ヴァニラ・アイスのスタンド、クリームは暗黒空間に飲み込んだものを消し去ることのできるスタンドだ。最強のスタンド談義で必ず名前のあがるスタンドのひとつでもうどうしたらいいかわからんくらい私の能力と相性が悪い。いや、相性のいいスタンド使いなんていないんじゃないかな?あらゆるものを消せるなんて無敵ではないですかね?最強無敵最終生物兵器のカーズとどっちが強いか勝負して互いにつぶし合ってもらえないだろうか。

私もふうふうの実の能力は物理攻撃を無効化することができるけど風になった身体を消されたらDEADですよね?いやでもヴァニラさんの能力って飲み込んだものを粉微塵にする能力のはずだから効かない可能性もあるんだけどそんなこと試したくないのでヴァニラさんの能力にはなるべくノータッチ(物理)の方向でお願いいします。

アヴドゥルさんが突入する前に『お前たちが中に入って行方不明になったり負傷したりしても助けない』という。DIOを倒すために冷酷な判断は必要だそうだ。そんなこといいながらポルナレフを助けて死んじゃうアヴドゥルさんは本当にいい人ですよ。アヴドゥルさんが死なないようにがんばろう。・・・うん、頑張ります。

館に入るとアヴドゥルさんはアスタリスク(*←コレ)のような形をした炎の探知機を出してこれで生物反応を探ろうという。そんな便利なものがあったのならなぜ今まで出さなかったし。いや、いいや。アヴドゥルさんのすることなら意味があるのだろう。これがポルナレフなら風弾を撃ち込んだけれどアヴドゥルさんなら信じよう。アヴドゥルさんの信用は高いんです。

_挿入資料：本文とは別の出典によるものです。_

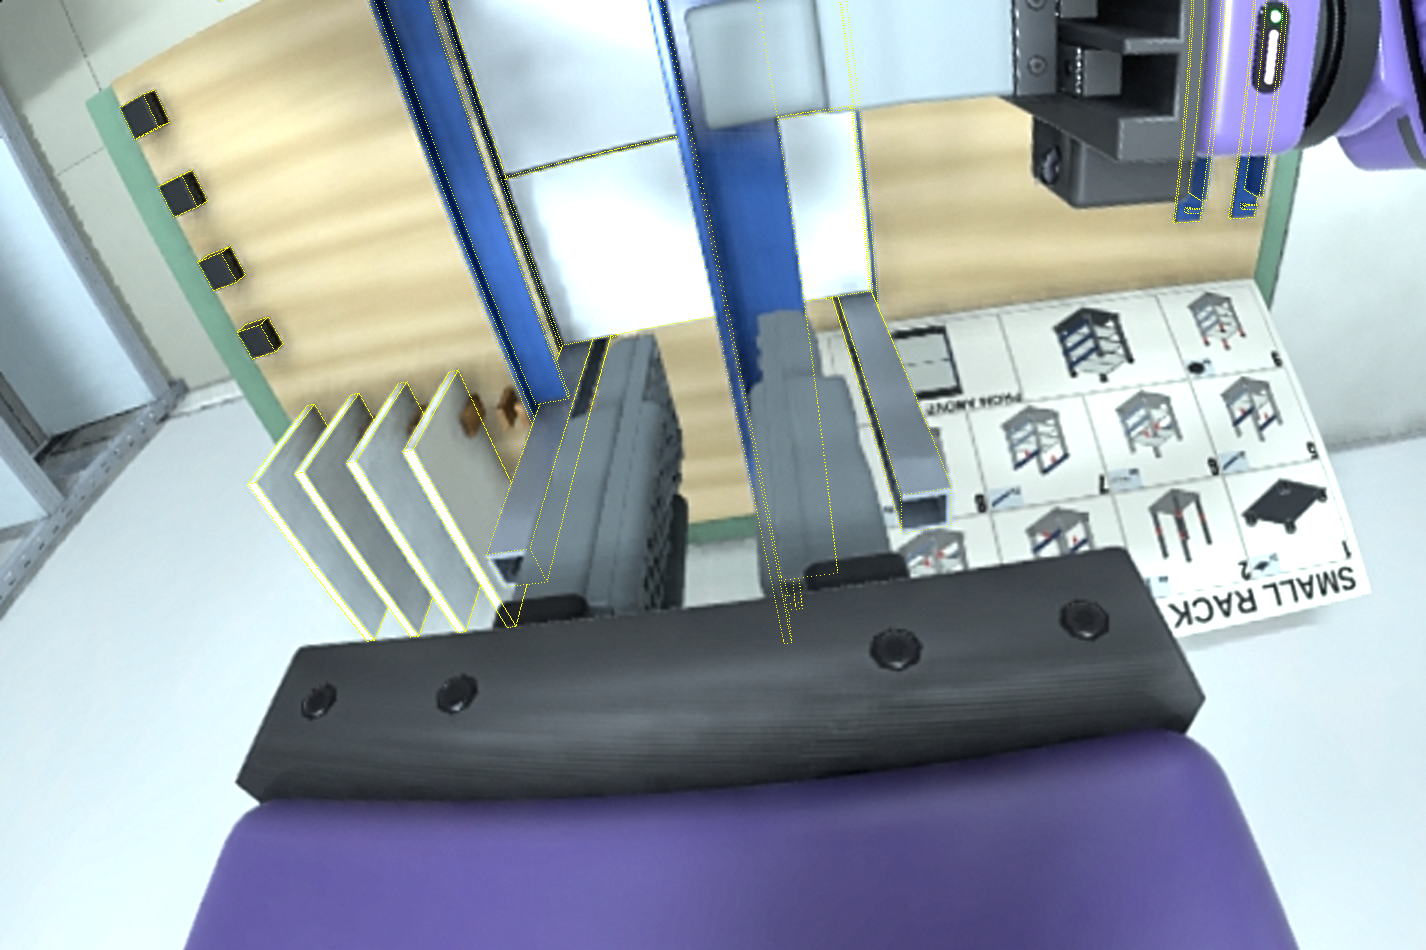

アヴドゥルのおかけで早速この館の迷路を作った男を発見できた。それをイギーが仕留めて無事刺客の一人を撃破しました。皆嬉しそうに顔を見合わせるけどここからが本番ですから。確か迷路を作っていた男を倒してすぐにヴァニラさんがくるはずだ。ヴァニラさんの能力はアヴドゥルさんの生命探知機でもイギーの鼻でも見つけることはできない。でも風の流れならどうだろう。

最近あがった索敵能力を存分に使って部屋の中に漂う風の動きに意識を向ける。すると後ろの方の空気にぽっかりと穴が開いている場所があることを感じた。しかもその空気の空洞はゆっくりとこちらに近づいてきている。どう考えてもこれはヴァニラさんが接近していますね。うわ、しかもアヴドゥルさんが壁に書かれた文字っぽい物に目を向けているよ。はい、覚悟を決めます。

アヴドゥルさんが振り返るよりも早く彼に向けて風弾を撃つ。横っ飛びに吹っ飛ぶアヴドゥルさんに何ごとかと振り返るポルナレフとイギーはまだヴァニラさんの軌跡上にいる。うわああっ、なんか急にやること増えてむっちゃ忙しい!でも絶対に誰も死なさないからな!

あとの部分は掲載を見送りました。